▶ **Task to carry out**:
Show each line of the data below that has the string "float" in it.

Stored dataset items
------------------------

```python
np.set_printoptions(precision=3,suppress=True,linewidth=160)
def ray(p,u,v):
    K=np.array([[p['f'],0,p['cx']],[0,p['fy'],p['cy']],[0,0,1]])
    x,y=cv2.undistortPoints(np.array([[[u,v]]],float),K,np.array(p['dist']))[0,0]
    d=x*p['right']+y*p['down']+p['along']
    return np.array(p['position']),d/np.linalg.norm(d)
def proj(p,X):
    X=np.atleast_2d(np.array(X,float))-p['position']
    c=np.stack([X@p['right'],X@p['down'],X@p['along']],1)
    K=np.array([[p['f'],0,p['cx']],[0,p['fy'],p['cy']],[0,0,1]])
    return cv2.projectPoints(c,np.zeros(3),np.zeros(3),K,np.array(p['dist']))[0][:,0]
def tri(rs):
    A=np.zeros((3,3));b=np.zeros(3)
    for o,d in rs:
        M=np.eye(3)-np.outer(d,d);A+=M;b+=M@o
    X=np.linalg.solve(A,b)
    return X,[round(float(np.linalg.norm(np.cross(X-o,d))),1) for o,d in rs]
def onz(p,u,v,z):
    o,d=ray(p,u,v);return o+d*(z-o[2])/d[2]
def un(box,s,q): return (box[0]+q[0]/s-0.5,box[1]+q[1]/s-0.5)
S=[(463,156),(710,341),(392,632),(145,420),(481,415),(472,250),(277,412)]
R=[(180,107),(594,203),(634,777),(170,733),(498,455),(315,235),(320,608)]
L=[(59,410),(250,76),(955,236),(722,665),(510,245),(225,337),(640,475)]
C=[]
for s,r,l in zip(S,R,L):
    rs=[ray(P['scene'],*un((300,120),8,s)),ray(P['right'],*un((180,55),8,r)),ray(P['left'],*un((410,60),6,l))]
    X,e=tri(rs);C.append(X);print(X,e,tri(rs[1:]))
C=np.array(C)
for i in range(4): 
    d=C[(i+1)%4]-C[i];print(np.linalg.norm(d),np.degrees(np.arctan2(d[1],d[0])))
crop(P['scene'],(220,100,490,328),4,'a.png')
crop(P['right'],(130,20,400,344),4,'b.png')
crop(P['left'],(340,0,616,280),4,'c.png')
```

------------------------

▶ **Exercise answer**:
    x,y=cv2.undistortPoints(np.array([[[u,v]]],float),K,np.array(p['dist']))[0,0]
    X=np.atleast_2d(np.array(X,float))-p['position']
    return X,[round(float(np.linalg.norm(np.cross(X-o,d))),1) for o,d in rs]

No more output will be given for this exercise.